L'état d'urgence sera levé le 25 juillet prochain. Le bilan sécuritaire de l'Euro 2016 est positif grâce à une très forte mobilisation des forces de police, des militaires, de la protection civile, de la police municipale et des sociétés privées de sécurité. La France a prouvé sa capacité à organiser un événement sportif d'ampleur, même si la fréquentation des fan zones s'est révélée beaucoup plus faible qu'espéré par l'UEFA : 4 millions de personnes contre 7 millions à l'Euro 2012 en Pologne et en Ukraine. Les Français ont d'autres habitudes, préférant regarder les matchs chez eux. Philippe Bas et moi-même avons pu vérifier l'excellence de l'organisation lorsque nous nous sommes rendus au stade de France.

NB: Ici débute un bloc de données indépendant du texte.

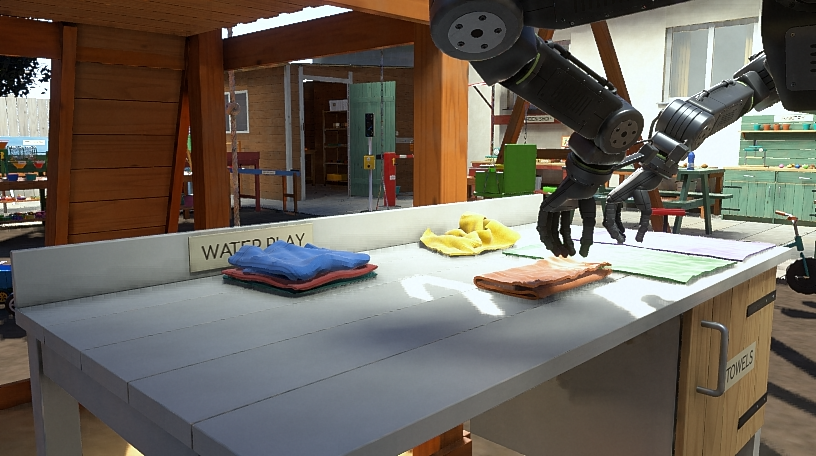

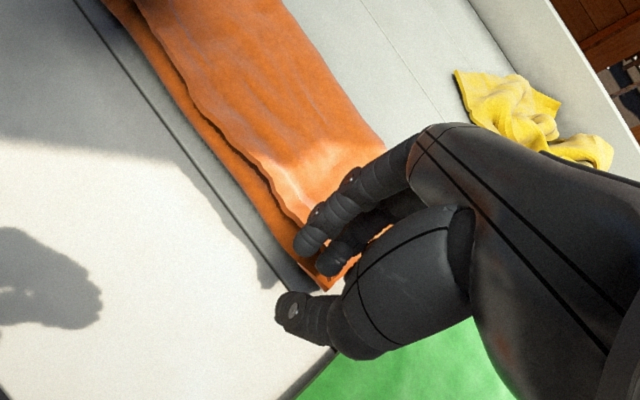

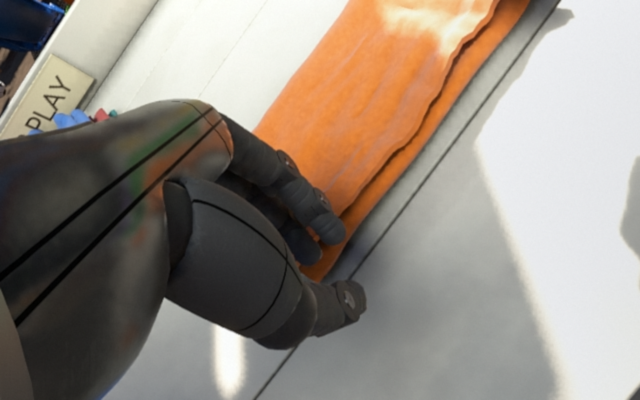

Le Gouvernement a annoncé que le dispositif Sentinelle, qui avait mobilisé 10 000 hommes pendant l'Euro 2016, serait réduit à 7 000 hommes.
Rendons hommage au courage, à l'abnégation et à l'efficacité des forces de sécurité qui ont été fortement mobilisées par cet évènement et ont déjoué plusieurs attentats. L'état d'urgence ne semble plus nécessaire et doit laisser la place à une politique de prévention du terrorisme, d'autant que nous avons donné, par la loi du 3 juin 2016, les moyens à l'autorité exécutive et judiciaire de faire face à la menace.
Je tiens à remercier les membres du groupe de suivi de notre commission pour leur engagement dans le cadre de ce travail de contrôle. C'est le rôle du Sénat que d'aller au fond des choses. Enfin, en cette période difficile, nous avons pu mesurer l'engagement des fonctionnaires de la sécurité et des élus locaux.